Arsenal have been linked this week with a summer move for Newcastle United midfielder Sandro Tonali, with transfer insider Fabrizio Romano reporting on Friday that manager Mikel Arteta views the 26-year-old as a priority target.
The story has traction now because it ties together Arsenal’s summer planning, Newcastle’s need to raise funds and a high-profile endorsement from former Gunners full-back Nacho Monreal. Tonali — who has the summer free after Italy failed to qualify for the World Cup — is available at a club that has privately accepted it may need to sell at least one major player to balance the books.
The arithmetic behind the interest is straightforward. Arsenal finished the season as Premier League champions and reached the Champions League final, but their midfield workload was extraordinary: Declan Rice logged well over 4,000 minutes and Martin Zubimendi showed signs of fatigue late in the campaign. Tonali, a former AC Milan midfielder who shares some playing attributes with Rice, is seen inside the club as someone who could ease that burden and slot straight into the rotation — likely starting the new season ahead of Zubimendi if the deal happens.
That projection is exactly what has created the current row in Arsenal’s midfield planning. Nacho Monreal has publicly argued that adding Tonali would make Arsenal’s midfield the strongest in world football, while also pointing out the practical cost: keeping Tonali plus Zubimendi and Rice would be excessive and would probably require offloading one of the club’s existing defensive midfielders. Monreal went further, saying Arsenal already possess two of the best defensive midfielders on the planet, a remark that underlines how crowded the position has become after Arteta signed Zubimendi last year.
The squeeze is not hypothetical. Andrea Berta, operating as part of the recruitment push, is explicitly looking to bolster Arteta’s central options ahead of next season. Christian Norgaard is expected to leave, Mikel Merino has only just returned to the fold after a long injury lay-off, and young Myles Lewis-Skelly — who enjoyed an excellent end to the season in the middle of the park — has begun to force his way into consideration. Serious Tonali links flip those calculations: the Italy international’s arrival would bite into minutes for Rice and would push Merino and Lewis-Skelly further down the pecking order.

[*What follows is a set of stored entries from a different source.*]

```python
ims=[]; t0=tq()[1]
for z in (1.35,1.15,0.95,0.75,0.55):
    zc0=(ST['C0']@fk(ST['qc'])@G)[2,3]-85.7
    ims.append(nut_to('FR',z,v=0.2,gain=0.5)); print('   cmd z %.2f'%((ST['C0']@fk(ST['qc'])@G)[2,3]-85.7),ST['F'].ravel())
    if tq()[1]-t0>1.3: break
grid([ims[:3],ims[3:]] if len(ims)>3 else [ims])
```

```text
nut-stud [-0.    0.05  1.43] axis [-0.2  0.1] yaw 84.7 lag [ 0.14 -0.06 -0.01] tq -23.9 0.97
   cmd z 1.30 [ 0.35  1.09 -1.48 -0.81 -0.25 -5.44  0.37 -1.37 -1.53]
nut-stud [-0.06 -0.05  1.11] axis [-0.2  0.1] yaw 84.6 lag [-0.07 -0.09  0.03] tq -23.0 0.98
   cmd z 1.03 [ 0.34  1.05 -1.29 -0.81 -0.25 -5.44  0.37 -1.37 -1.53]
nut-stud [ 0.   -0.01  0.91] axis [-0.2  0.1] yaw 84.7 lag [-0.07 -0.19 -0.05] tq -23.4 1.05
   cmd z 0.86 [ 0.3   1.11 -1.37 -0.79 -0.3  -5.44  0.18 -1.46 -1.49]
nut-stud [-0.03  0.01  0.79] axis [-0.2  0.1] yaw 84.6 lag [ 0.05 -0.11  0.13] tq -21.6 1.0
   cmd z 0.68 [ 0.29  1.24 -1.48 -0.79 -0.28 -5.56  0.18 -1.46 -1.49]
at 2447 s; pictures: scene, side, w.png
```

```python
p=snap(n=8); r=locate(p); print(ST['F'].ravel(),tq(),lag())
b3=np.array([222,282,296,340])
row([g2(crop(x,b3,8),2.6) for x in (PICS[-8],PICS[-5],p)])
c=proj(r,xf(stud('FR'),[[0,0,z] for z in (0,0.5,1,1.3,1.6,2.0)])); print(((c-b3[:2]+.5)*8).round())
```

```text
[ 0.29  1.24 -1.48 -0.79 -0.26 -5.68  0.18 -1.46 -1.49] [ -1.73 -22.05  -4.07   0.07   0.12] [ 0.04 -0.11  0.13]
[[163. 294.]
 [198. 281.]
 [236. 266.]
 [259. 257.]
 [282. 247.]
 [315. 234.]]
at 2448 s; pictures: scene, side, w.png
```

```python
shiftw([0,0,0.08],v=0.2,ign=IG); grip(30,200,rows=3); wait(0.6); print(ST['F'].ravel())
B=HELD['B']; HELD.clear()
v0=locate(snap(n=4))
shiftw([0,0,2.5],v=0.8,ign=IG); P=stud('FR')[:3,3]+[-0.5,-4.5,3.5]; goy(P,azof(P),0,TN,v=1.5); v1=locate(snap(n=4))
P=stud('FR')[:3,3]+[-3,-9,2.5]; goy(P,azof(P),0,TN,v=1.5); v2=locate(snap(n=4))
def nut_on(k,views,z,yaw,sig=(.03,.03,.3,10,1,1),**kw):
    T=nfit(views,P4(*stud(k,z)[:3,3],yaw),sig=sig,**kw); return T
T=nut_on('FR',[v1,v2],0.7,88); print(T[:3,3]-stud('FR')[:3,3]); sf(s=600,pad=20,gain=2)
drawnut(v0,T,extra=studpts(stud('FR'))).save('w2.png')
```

Newcastle’s position complicates any rapid decision. The club places a high valuation on Tonali, and while officials have acknowledged the possibility they may need to sell players because of financial pressure, Anthony Gordon’s departure to Barcelona has already set a sale precedent this summer. That means Arsenal would have to bridge a valuation gap and decide whether to pursue a costly mid-season reshuffle that could require selling a current midfield anchor to make room — a move Monreal all but predicted would be necessary.
What happens next remains the central uncertainty. Arsenal have made Tonali a clear priority in their planning, but it is not yet known whether they will lodge a formal bid or whether Newcastle will accept one. If Arsenal do press, the club must answer a single urgent choice: which established midfielder, if any, would be sacrificed to accommodate Tonali — and how that decision would affect a squad already chasing multiple trophies next season.